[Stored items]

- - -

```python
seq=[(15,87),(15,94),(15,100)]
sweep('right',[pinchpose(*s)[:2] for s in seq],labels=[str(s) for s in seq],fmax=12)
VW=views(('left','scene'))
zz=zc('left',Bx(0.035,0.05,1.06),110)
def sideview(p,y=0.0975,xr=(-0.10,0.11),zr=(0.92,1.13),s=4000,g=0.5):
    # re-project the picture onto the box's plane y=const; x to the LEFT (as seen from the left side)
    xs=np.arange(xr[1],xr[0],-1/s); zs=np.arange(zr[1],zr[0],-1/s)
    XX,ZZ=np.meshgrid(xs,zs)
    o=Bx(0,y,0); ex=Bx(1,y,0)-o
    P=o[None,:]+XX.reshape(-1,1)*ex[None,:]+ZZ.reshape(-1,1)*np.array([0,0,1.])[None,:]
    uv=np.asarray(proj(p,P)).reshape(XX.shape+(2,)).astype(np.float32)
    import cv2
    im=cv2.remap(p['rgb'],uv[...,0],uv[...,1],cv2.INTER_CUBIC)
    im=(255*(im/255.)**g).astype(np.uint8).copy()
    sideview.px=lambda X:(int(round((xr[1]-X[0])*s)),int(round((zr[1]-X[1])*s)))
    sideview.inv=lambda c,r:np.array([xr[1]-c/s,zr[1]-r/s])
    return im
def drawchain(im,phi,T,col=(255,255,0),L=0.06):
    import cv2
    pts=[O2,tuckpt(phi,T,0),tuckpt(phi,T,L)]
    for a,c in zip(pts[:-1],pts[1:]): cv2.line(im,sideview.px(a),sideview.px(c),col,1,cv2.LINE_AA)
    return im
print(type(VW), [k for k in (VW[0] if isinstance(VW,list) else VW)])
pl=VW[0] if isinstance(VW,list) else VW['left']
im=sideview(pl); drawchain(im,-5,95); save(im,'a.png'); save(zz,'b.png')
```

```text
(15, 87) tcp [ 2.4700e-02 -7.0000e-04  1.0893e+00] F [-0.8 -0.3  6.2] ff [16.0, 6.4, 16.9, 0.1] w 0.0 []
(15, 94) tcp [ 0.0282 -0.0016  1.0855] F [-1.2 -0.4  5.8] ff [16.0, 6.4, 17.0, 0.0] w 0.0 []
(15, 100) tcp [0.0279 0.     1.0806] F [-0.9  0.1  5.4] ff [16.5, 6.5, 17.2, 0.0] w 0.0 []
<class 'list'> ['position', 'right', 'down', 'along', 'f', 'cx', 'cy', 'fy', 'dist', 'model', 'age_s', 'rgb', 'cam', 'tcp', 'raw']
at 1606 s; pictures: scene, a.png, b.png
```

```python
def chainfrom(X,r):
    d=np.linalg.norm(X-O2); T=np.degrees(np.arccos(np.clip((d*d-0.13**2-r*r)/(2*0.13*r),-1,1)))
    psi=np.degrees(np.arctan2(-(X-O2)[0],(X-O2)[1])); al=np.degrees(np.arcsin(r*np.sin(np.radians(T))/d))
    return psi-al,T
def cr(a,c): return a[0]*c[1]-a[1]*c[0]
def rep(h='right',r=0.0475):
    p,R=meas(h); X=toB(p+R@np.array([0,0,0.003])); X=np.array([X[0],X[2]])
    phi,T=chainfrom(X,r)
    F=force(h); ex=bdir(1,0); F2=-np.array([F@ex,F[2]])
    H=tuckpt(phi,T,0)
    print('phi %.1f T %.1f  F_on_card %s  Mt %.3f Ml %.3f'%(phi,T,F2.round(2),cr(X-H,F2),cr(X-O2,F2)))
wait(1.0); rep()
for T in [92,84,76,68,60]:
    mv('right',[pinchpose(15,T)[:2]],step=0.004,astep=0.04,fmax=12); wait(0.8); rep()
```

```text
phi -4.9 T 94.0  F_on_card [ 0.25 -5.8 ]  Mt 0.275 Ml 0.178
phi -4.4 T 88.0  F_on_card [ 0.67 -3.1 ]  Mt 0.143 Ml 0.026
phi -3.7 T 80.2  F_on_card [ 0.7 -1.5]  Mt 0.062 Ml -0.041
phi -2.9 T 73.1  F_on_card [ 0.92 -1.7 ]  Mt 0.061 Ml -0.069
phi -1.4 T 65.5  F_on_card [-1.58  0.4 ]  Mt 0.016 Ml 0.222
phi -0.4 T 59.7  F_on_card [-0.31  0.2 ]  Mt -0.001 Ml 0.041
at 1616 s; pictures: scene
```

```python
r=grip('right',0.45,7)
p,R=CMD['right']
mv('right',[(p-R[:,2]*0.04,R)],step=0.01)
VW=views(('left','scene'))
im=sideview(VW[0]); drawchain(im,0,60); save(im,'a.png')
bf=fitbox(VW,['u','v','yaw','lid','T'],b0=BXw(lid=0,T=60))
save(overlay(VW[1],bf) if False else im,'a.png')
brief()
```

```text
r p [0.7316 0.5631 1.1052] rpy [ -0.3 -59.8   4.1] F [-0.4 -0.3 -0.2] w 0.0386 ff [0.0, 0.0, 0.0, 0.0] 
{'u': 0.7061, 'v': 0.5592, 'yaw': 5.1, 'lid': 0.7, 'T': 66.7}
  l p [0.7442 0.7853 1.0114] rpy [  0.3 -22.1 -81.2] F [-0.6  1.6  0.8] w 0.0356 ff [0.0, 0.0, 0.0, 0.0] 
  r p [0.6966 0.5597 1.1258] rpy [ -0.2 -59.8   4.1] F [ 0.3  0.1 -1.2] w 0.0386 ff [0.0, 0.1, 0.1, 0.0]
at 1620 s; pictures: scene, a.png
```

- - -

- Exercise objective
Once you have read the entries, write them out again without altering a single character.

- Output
```python
seq=[(15,87),(15,94),(15,100)]
sweep('right',[pinchpose(*s)[:2] for s in seq],labels=[str(s) for s in seq],fmax=12)
VW=views(('left','scene'))
zz=zc('left',Bx(0.035,0.05,1.06),110)
def sideview(p,y=0.0975,xr=(-0.10,0.11),zr=(0.92,1.13),s=4000,g=0.5):
    # re-project the picture onto the box's plane y=const; x to the LEFT (as seen from the left side)
    xs=np.arange(xr[1],xr[0],-1/s); zs=np.arange(zr[1],zr[0],-1/s)
    XX,ZZ=np.meshgrid(xs,zs)
    o=Bx(0,y,0); ex=Bx(1,y,0)-o
    P=o[None,:]+XX.reshape(-1,1)*ex[None,:]+ZZ.reshape(-1,1)*np.array([0,0,1.])[None,:]
    uv=np.asarray(proj(p,P)).reshape(XX.shape+(2,)).astype(np.float32)
    import cv2
    im=cv2.remap(p['rgb'],uv[...,0],uv[...,1],cv2.INTER_CUBIC)
    im=(255*(im/255.)**g).astype(np.uint8).copy()
    sideview.px=lambda X:(int(round((xr[1]-X[0])*s)),int(round((zr[1]-X[1])*s)))
    sideview.inv=lambda c,r:np.array([xr[1]-c/s,zr[1]-r/s])
    return im
def drawchain(im,phi,T,col=(255,255,0),L=0.06):
    import cv2
    pts=[O2,tuckpt(phi,T,0),tuckpt(phi,T,L)]
    for a,c in zip(pts[:-1],pts[1:]): cv2.line(im,sideview.px(a),sideview.px(c),col,1,cv2.LINE_AA)
    return im
print(type(VW), [k for k in (VW[0] if isinstance(VW,list) else VW)])
pl=VW[0] if isinstance(VW,list) else VW['left']
im=sideview(pl); drawchain(im,-5,95); save(im,'a.png'); save(zz,'b.png')
```

```text
(15, 87) tcp [ 2.4700e-02 -7.0000e-04  1.0893e+00] F [-0.8 -0.3  6.2] ff [16.0, 6.4, 16.9, 0.1] w 0.0 []
(15, 94) tcp [ 0.0282 -0.0016  1.0855] F [-1.2 -0.4  5.8] ff [16.0, 6.4, 17.0, 0.0] w 0.0 []
(15, 100) tcp [0.0279 0.     1.0806] F [-0.9  0.1  5.4] ff [16.5, 6.5, 17.2, 0.0] w 0.0 []
<class 'list'> ['position', 'right', 'down', 'along', 'f', 'cx', 'cy', 'fy', 'dist', 'model', 'age_s', 'rgb', 'cam', 'tcp', 'raw']
at 1606 s; pictures: scene, a.png, b.png
```

```python
def chainfrom(X,r):
    d=np.linalg.norm(X-O2); T=np.degrees(np.arccos(np.clip((d*d-0.13**2-r*r)/(2*0.13*r),-1,1)))
    psi=np.degrees(np.arctan2(-(X-O2)[0],(X-O2)[1])); al=np.degrees(np.arcsin(r*np.sin(np.radians(T))/d))
    return psi-al,T
def cr(a,c): return a[0]*c[1]-a[1]*c[0]
def rep(h='right',r=0.0475):
    p,R=meas(h); X=toB(p+R@np.array([0,0,0.003])); X=np.array([X[0],X[2]])
    phi,T=chainfrom(X,r)
    F=force(h); ex=bdir(1,0); F2=-np.array([F@ex,F[2]])
    H=tuckpt(phi,T,0)
    print('phi %.1f T %.1f  F_on_card %s  Mt %.3f Ml %.3f'%(phi,T,F2.round(2),cr(X-H,F2),cr(X-O2,F2)))
wait(1.0); rep()
for T in [92,84,76,68,60]:
    mv('right',[pinchpose(15,T)[:2]],step=0.004,astep=0.04,fmax=12); wait(0.8); rep()
```

```text
phi -4.9 T 94.0  F_on_card [ 0.25 -5.8 ]  Mt 0.275 Ml 0.178
phi -4.4 T 88.0  F_on_card [ 0.67 -3.1 ]  Mt 0.143 Ml 0.026
phi -3.7 T 80.2  F_on_card [ 0.7 -1.5]  Mt 0.062 Ml -0.041
phi -2.9 T 73.1  F_on_card [ 0.92 -1.7 ]  Mt 0.061 Ml -0.069
phi -1.4 T 65.5  F_on_card [-1.58  0.4 ]  Mt 0.016 Ml 0.222
phi -0.4 T 59.7  F_on_card [-0.31  0.2 ]  Mt -0.001 Ml 0.041
at 1616 s; pictures: scene
```

```python
r=grip('right',0.45,7)
p,R=CMD['right']
mv('right',[(p-R[:,2]*0.04,R)],step=0.01)
VW=views(('left','scene'))
im=sideview(VW[0]); drawchain(im,0,60); save(im,'a.png')
bf=fitbox(VW,['u','v','yaw','lid','T'],b0=BXw(lid=0,T=60))
save(overlay(VW[1],bf) if False else im,'a.png')
brief()
```

```text
r p [0.7316 0.5631 1.1052] rpy [ -0.3 -59.8   4.1] F [-0.4 -0.3 -0.2] w 0.0386 ff [0.0, 0.0, 0.0, 0.0] 
{'u': 0.7061, 'v': 0.5592, 'yaw': 5.1, 'lid': 0.7, 'T': 66.7}
  l p [0.7442 0.7853 1.0114] rpy [  0.3 -22.1 -81.2] F [-0.6  1.6  0.8] w 0.0356 ff [0.0, 0.0, 0.0, 0.0] 
  r p [0.6966 0.5597 1.1258] rpy [ -0.2 -59.8   4.1] F [ 0.3  0.1 -1.2] w 0.0386 ff [0.0, 0.1, 0.1, 0.0]
at 1620 s; pictures: scene, a.png
```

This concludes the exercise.